In Williams' defense, the soldiers on both missions were members of the 159th Aviation Regiment but from different companies, which could have added to the confusion. And he might have got the story straight if pilots from the choppers that had taken fire had agreed to his request for interviews. But they declined, and the NBC team had to settle for video of the damaged helicopter.

Contrary to damning media assertions and insinuations that Williams' story gradually "evolved" over time from accuracy to fabrication, his content was factually flawed from the start, as noted above. Those flaws remained consistent and essentially unchanged for 10 years, with no references to Williams' chopper being hit by fire. The minor variations that pop up probably would be tossed off as insignificant in a less highly charged context.

The first major change I came across occurred during Williams' guest appearance on CBS' Late Show with David Letterman on March 26, 2013. Williams said his chopper had been hit by RPG and AK-47 fire. He repeated that erroneous assertion later the same month in a public radio interview with Alec Baldwin on WNYC and two years later in his January 2015 Nightly News story about the retiring soldier.

It seems implausible to me, even absurd, that after 10 years of describing the 2003 incident modestly (albeit inaccurately), Williams would suddenly decide in 2013 to deliberately exaggerate its gravity. That lends credence to his assertion that it was unintentional.

Some of Williams' critics have pointed to an online listing of an archive of NBC video clips as proof that he's been using the false "an RPG hit my chopper" claim from the beginning.
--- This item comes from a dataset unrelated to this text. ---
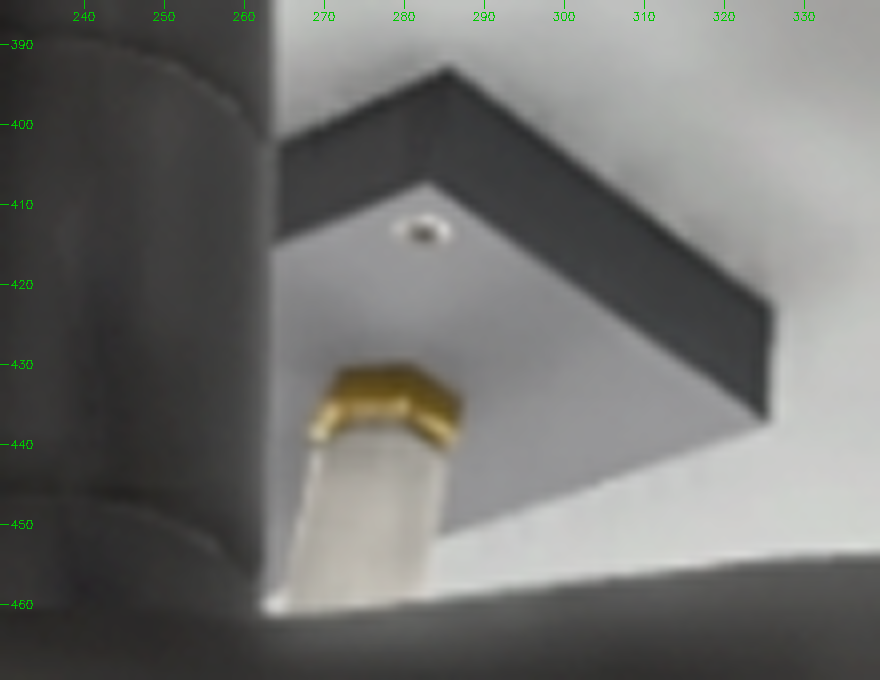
The archive includes a reference to a clip from March 26, 2003, with the title "Helicopter NBC's Brian Williams was Riding In Comes Under Fire."

But the description indicates that the clip is from Williams' report for Dateline, and that title line did not appear in the broadcast, either in spoken or text form. I've found no evidence that it ever was used on the air.
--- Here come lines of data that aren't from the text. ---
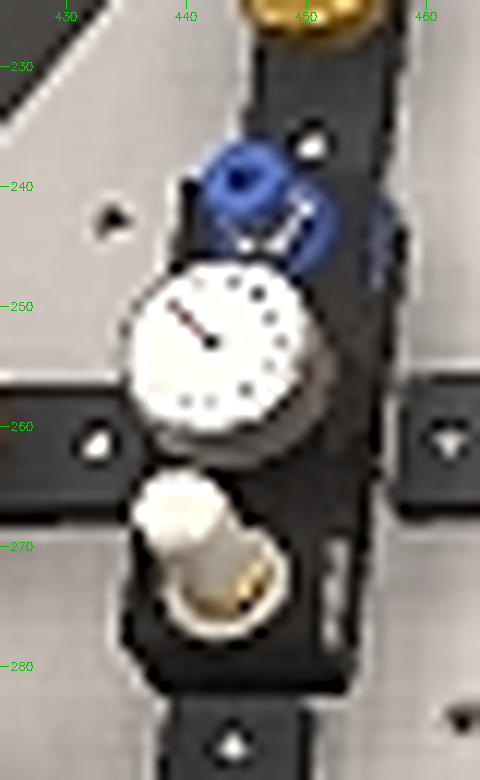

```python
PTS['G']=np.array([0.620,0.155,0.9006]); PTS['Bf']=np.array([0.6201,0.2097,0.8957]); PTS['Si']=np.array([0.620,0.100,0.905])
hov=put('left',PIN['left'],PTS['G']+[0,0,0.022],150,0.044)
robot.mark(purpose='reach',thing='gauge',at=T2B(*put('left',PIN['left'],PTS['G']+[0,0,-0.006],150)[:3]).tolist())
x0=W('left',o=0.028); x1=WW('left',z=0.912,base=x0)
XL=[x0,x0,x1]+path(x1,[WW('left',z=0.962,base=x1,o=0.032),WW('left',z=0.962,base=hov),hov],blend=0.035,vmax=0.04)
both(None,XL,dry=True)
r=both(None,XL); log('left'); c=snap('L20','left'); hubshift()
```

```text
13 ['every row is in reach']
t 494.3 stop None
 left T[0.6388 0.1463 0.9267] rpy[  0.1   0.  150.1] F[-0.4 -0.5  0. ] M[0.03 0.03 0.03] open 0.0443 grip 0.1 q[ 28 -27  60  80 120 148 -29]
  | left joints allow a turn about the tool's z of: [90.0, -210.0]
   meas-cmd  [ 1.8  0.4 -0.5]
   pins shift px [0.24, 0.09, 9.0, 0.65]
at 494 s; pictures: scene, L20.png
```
Will Williams ever return to NBC? He very well might, if NBC's Esposito doesn't find hard evidence of hinky misstatements in other WIlliams reporting.

Williams' references to contacts with Special Forces, for example, made on Nightly News and Letterman's show, certainly seem far-fetched, even fanciful, except for one overlooked detail: The NBC military consultant Williams traveled to and reported from Iraq with in 2003 was Gen. Wayne A. Downing.

When Downing retired in 1996, he was commander-in-chief of all U.S. Special Forces, having spent the better part of his career in that unique corner of the military. If Williams first connected with Special Forces troops in Iraq in 2003, Downing, who died in July 2007, might have paved the way for it.

NBCUniversal's news operations, which appear to be headed for another round of senior management restructuring, surely need the resolution of the Williams situation to be accepted as credible, fair and appropriate. The only shot the network has at that is to ensure the decision is fact-driven, not frenzy-driven.